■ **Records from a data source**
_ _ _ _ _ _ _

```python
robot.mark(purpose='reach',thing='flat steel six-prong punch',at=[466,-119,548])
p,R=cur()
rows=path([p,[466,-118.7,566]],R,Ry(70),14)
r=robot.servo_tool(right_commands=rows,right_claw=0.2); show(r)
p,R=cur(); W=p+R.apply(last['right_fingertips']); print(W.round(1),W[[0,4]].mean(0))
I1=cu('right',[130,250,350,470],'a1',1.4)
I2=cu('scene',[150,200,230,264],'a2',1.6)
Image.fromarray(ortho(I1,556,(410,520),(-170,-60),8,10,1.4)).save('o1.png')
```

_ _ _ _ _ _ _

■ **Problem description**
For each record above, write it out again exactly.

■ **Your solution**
```python
robot.mark(purpose='reach',thing='flat steel six-prong punch',at=[466,-119,548])
p,R=cur()
rows=path([p,[466,-118.7,566]],R,Ry(70),14)
r=robot.servo_tool(right_commands=rows,right_claw=0.2); show(r)
p,R=cur(); W=p+R.apply(last['right_fingertips']); print(W.round(1),W[[0,4]].mean(0))
I1=cu('right',[130,250,350,470],'a1',1.4)
I2=cu('scene',[150,200,230,264],'a2',1.6)
Image.fromarray(ortho(I1,556,(410,520),(-170,-60),8,10,1.4)).save('o1.png')
```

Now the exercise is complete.